En el refugio de los sueños: Dos de diciembre

¡Felicidades Nico!

La primera vez que la vi iba vestida de verde, con el paso del tiempo me di cuenta que era el color que más le gustaba: hacía juego con el de sus ojos profundos, transparentes. Podías divisarle el alma a través de ellos. Tenía el pelo liso, rubio y largo, muy largo, casi le llegaba hasta la cintura. Cubría toda su espalda. No era alta pero lo parecía, debido a su delgadez. Su rostro, alargado, poseía la belleza de un Modigliani. Sus manos eran también finas y largas, cuando las movía soy consciente que el aire las acariciaba y bailaba con ellas. Parecía tímida y seductora al mismo tiempo. A mí me sedujo nada más verla.

Aparentaba ser una alumna más, pero desde el primer momento supe que no lo sería para mí. Observaba todos sus movimientos: eran armónicos desde un principio. Se fijaba en los míos poniendo toda su atención. Era perfecta, al menos en mi enamoramiento.

Así fue como la conocí.: desde la distancia.
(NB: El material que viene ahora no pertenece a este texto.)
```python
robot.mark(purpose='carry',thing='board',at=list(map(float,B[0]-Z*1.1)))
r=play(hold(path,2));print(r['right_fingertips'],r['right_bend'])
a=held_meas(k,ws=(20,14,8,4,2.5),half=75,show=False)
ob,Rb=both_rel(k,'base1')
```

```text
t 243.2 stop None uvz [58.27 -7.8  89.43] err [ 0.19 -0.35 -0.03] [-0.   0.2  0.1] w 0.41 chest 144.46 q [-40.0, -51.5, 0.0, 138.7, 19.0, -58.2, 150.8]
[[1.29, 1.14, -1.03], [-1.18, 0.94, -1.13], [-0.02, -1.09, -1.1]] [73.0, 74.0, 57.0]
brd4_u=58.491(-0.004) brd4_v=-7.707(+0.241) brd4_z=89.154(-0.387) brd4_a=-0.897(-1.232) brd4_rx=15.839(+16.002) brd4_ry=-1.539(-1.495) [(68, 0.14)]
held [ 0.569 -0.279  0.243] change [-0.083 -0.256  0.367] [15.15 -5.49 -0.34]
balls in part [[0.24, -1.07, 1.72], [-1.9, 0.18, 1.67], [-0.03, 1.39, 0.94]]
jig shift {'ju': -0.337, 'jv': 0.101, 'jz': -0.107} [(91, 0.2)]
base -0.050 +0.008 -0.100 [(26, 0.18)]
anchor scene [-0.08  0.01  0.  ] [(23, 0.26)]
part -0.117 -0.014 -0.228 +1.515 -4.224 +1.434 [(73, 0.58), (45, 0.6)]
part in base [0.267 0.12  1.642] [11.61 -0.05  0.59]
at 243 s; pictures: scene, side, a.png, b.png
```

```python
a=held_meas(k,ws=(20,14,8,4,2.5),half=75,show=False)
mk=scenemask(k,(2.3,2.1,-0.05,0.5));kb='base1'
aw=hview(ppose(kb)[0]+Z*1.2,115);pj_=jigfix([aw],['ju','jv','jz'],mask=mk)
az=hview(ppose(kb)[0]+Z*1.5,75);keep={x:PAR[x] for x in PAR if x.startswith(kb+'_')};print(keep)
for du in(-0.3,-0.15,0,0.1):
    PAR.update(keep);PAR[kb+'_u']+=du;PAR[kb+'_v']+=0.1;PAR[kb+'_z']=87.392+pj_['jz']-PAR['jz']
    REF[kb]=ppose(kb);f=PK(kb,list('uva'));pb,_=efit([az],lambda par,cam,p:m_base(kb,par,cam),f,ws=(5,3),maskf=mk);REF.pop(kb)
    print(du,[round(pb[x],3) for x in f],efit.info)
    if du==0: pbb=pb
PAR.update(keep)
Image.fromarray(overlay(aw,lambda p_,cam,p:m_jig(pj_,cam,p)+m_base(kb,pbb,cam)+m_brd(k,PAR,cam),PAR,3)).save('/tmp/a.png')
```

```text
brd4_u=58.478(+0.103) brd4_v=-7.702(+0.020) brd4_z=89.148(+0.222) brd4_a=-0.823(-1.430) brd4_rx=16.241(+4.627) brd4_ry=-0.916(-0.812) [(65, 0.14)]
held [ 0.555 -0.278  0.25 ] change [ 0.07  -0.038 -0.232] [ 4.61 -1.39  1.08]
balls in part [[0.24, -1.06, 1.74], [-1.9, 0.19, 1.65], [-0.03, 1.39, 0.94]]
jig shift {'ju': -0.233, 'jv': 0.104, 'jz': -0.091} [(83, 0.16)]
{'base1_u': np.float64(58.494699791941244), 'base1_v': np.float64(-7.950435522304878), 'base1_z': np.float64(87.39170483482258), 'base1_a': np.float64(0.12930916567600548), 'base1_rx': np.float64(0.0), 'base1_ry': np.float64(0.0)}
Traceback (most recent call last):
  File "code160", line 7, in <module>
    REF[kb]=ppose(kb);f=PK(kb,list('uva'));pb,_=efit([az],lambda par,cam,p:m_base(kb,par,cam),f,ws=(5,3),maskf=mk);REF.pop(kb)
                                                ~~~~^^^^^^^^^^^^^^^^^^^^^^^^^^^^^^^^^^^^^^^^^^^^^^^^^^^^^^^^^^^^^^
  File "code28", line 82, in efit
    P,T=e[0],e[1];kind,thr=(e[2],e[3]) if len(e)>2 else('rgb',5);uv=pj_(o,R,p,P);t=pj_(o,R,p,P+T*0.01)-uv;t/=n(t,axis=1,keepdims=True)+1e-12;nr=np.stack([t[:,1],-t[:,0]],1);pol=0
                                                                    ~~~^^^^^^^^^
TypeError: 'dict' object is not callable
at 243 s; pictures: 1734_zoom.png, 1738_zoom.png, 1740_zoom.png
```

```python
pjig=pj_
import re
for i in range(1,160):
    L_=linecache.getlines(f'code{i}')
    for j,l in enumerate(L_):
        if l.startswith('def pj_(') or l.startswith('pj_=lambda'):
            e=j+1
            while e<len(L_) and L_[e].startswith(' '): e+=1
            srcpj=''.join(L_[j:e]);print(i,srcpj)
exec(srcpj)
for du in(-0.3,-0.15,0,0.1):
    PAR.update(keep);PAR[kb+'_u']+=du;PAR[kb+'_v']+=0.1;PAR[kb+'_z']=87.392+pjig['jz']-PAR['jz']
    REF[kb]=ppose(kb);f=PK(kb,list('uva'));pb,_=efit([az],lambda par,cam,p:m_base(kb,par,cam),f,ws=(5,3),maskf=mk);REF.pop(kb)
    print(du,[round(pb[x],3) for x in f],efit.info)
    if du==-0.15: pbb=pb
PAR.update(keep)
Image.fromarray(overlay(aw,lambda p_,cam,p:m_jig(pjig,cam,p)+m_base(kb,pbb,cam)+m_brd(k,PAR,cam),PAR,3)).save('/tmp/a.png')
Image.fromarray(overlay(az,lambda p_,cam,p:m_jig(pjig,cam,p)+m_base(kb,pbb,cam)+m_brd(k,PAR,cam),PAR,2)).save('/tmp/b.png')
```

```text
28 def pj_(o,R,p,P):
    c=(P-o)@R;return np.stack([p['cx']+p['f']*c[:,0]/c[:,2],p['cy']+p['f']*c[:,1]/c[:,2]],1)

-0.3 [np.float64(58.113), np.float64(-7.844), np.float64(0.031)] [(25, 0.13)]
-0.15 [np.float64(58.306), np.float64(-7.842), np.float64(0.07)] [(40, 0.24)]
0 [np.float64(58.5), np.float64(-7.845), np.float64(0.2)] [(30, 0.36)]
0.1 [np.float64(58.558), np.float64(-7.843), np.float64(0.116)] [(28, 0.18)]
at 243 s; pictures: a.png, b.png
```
Al terminar la clase la veía marcharse con sus amigas, siempre sonriente, y con la terrible duda de volverla a ver al día siguiente. Nunca faltó; su compromiso era total.

A los pocos días de darle clases me atreví a acercarme a ella, quería compartir con aquella mujer el resto de mis días, pero en el camino mi frustración se hizo evidente. No podía conquistarla más que con la mirada. No me hubiera permitido hacerlo de otra manera, la palabra me estaba vedada: era su profesor de mimo.


martes, 1 de diciembre de 2009

En el refugio de los sueños: el teclado

"Hoy: desde mi ventana".

Aquel hombre se estaba volviendo loco, no podía entender el teclado del ordenador. Quién demonios había diseñado colocar las letras en el orden en el que aparecían. Los números estaban bien, todos seguiditos; incluso los signos de puntuación podían tener su lógica; además pocas veces se usaban; al menos él pocas veces los usaba. Figuraban allí porque tenían que ponerlos para la gente que sabía escribir sin faltas de ortografía, y que eran conocedores de los signos de puntuación. A él la verdad es que esto le daba lo mismo, hubiera sido capaz de rellenar un libro del grosor del Quijote, sin apenas utilizar esos dichosos puntos. Eso sí, consideraba que el punto redondo, ese que se pone al final de cada frase y que sirve, normalmente, para finalizar un relato, era imprescindible. Pero hubiera bastado con ese punto, y con los números eso sí.

Pero las letras, que son capaces de contar, por sí solas, una historia u otra, un relato u otro, quién demonios dispuso que estuvieran colocadas de esa manera tan arbitraria. Cuando se levantaba por la mañana y se duchaba y acicalaba, se iba sobre el teclado para escribir .Se había levantado de buen humor y sin embargo al releer lo que el pensaba haber escrito se encontraba con una historia muy distinta, llena de amargura, como si alguien hubiera llevado su mano sobre el teclado, y hubiera escrito por él. Y la culpa era de esas malditas teclas que no tenían un orden debidamente establecido. Cuando esto le sucedía recordaba su infancia con los hermanos maristas. Ellos le habían enseñado, en tardes inacabables, el alfabeto: a, b, c, d…, para qué le servía ahora ese aprendizaje. Las letras del teclado no estaban en su sitio. Decidido a solucionar esta situación optó por poner en práctica una atrevida idea. Observó, dando la vuelta al plástico que contenía las teclas, que estas podían desprenderse sin gran dificultad de las sujeciones que las prendían a aquellas especie de pletina. Fue quitándolas una a una y ordenó las teclas alfabéticamente como le habían enseñado aquellos frailes en tardes interminables. El resultado fue maravilloso: en la primera línea de la parte superior iban los números, debidamente dispuestos, en la segunda línea las letras, empezando por la A, como Dios manda, seguía la B, la C… hasta la J. La tercera y cuarta línea fueron compuestas en el mismo orden. Y resultó. Desde aquel día si escribía una historia de amor, salía la historia que el quería contar; si escribía un artículo para un periódico, pues nada lo mandaba al rotativo sin ningún problema. ¡Con lo fácil que era! –exclamó sin que nadie le oyera.